Chapter Thirty-Three: Sevan's Story (Part One)
The second course arrived. It was another wooden figure, carrying a plate of roasted vegetables I'd never seen before. As it set the plate down, it said, "These were picked from the garden this morning," then left.
The third course was meat. The fourth was bread with cheese.
Each time a dish arrived, the wooden figure serving it would say a few words to me. Their conversations varied—sometimes introducing the dish itself, sometimes commenting on the weather, sometimes mentioning that a particular plant in the garden had bloomed three days earlier this year than usual.
If you closed your eyes and ignored the occasional clicking sounds, you'd think a real restaurant server was describing the courses to you.

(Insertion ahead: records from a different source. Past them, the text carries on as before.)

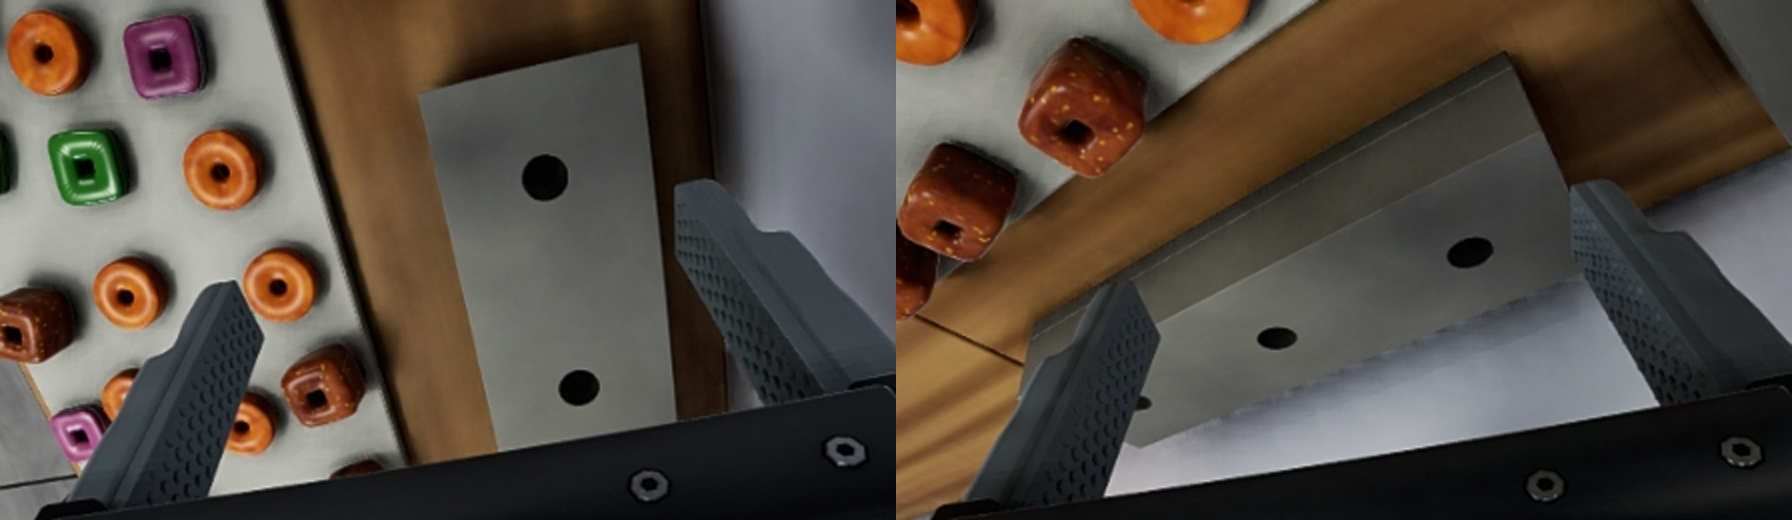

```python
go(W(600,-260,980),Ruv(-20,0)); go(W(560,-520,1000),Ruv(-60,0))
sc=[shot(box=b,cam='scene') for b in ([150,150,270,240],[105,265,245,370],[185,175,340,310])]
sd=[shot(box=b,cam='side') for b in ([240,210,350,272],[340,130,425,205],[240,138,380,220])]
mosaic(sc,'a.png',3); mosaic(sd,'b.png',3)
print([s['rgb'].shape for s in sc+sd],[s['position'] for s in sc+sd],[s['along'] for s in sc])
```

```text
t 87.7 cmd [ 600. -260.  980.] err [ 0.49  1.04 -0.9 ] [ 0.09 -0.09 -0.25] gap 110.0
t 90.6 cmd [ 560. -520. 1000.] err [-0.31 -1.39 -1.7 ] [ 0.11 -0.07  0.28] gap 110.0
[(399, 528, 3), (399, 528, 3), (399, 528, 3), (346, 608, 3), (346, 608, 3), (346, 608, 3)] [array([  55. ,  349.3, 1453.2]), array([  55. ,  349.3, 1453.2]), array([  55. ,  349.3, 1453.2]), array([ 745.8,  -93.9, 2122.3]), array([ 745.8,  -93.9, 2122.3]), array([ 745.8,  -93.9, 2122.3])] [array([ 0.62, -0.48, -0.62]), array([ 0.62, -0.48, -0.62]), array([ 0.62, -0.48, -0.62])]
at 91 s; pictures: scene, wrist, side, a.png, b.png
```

It took me a little time to adjust, but eventually I could even nod slightly in response to their words.
Sevan ate quietly across from me.
She would interject occasionally. When she spoke to those wooden figures, her tone was somewhat gentler.
Most of the time, the only sound between us was the clinking of knives and forks against plates. I wanted to find some topic of conversation, but didn't know where to begin.
"I know what you want to ask." She knew my thoughts without even raising her eyes to look at me.
"Go ahead. I don't mind."
"In the garden," I said.
Her hand paused, and she finally looked up at me.
"There's a grave."
I thought she might find it offensive, but she only wiped her mouth and elegantly set down her knife and fork.
"That's my husband's."
My movements froze. Actually, I should have asked what she did, why she was here, what those snakes were about. But instinct told me I should ask the most central, most compelling question.
"May I ask what happened?"
"You're someone who asks the right questions." She nodded approvingly, while gesturing for the wooden figures to clear all the empty plates from the table. "It's not a secret, just a very long story. I'm happy to share it—after all, as you can see, such opportunities aren't frequent."
"I have all the time tonight."
"Good." She said, "I haven't told anyone anything for many years."
She picked up her wine glass and took a sip.
"Twenty years ago."
Holding her wine glass in one hand, she raised the other and made a slight gesture toward the center of the dining table.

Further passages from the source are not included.